Margaret Tulloch, from the anti-selection campaign group Comprehensive Future, said: “If there is any element of selection being introduced, it will mean more work for the adjudicator. It could increase complaints.”

The former chief schools adjudicator, Elizabeth Passmore raised concerns about the strain on adjudicators’ time and costs caused by a high number of objections from pressure groups last year.

In January, the government responded with plans to ban politically motivated groups from objecting. But the money spent on office staff at the OSA had already dropped by 13 per cent from 2010 to 2015, without inflation being taken into account.

Administrative burden

Critics say that the answer to the ever-increasing workload should be more resources, rather than greater restrictions on the numbers who can object, so that more cases where admissions rules are broken can be challenged.

Mr Parker said the fact that OSA expenditure on office staff had fallen while adudicators’ fees had risen, suggested that more of adjudicators’ time was being spent on admin.

“This indicates that Department for Education cuts have caused some of the burden of administration - sending out routine letters, arranging meetings and so on - being shifted from seconded DfE officials to the independent adjudicators themselves,” he said.

Professor Anne West, a school admissions expert from the London School of Economics said that the lack of resources for the OSA, and for councils, which are also supposed to police admissions, was a “major cause of concern” (see box, below).

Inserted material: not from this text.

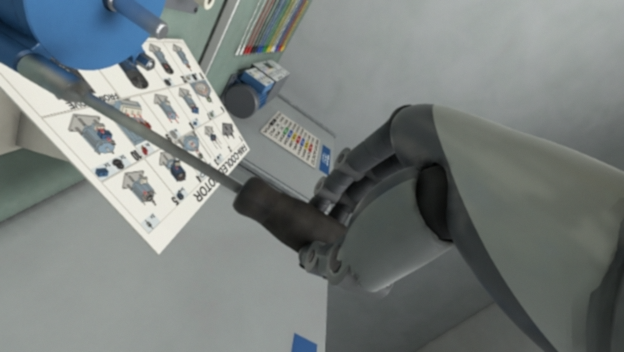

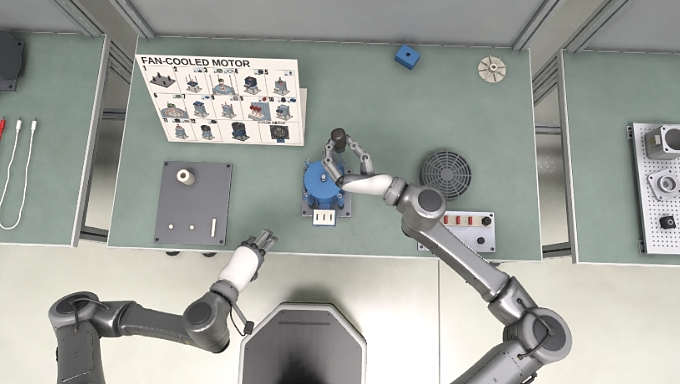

The huge rise of schools that serve as their own admission authorities has made local authorities’ role in checking that their arrangements comply with the school admissions code even more challenging.

And the latest OSA report, published in December 2015, found that 1,916 schools in charge of their own admissions - of which 810 were academies - did not send their local authority a full copy of admission arrangements as required. This was an increase of “just over 500” on the previous year, it said.

Earlier this month, the DfE said that an investigation had revealed a “likely” under-reporting of admissions appeals by voluntary-aided, foundation and academy schools.

Academy chain director Dame Sally Coates believes that rising academy numbers mean admissions rules need tightening up.

“Now more schools are becoming academies, [there is] more reason to overhaul it,” Dame Sally, who oversees United Learning’s academies in the South of England, told TES. “I don’t think because they’re cheating on admissions, or some of them may be cheating on admissions, that should say you can’t become an academy. But we just need to take control of admissions.”

An OSA spokesperson said: “The chief schools adjudicator considers that the OSA has always had the administrative staff and capacity necessary to support the work of the adjudicators who deal with the cases referred to us.”

A DfE spokesperson said: “All schools must follow the school admissions code, which ensures school places are allocated fairly. All objections about admission arrangements - regardless of school type - are investigated by the adjudicator.”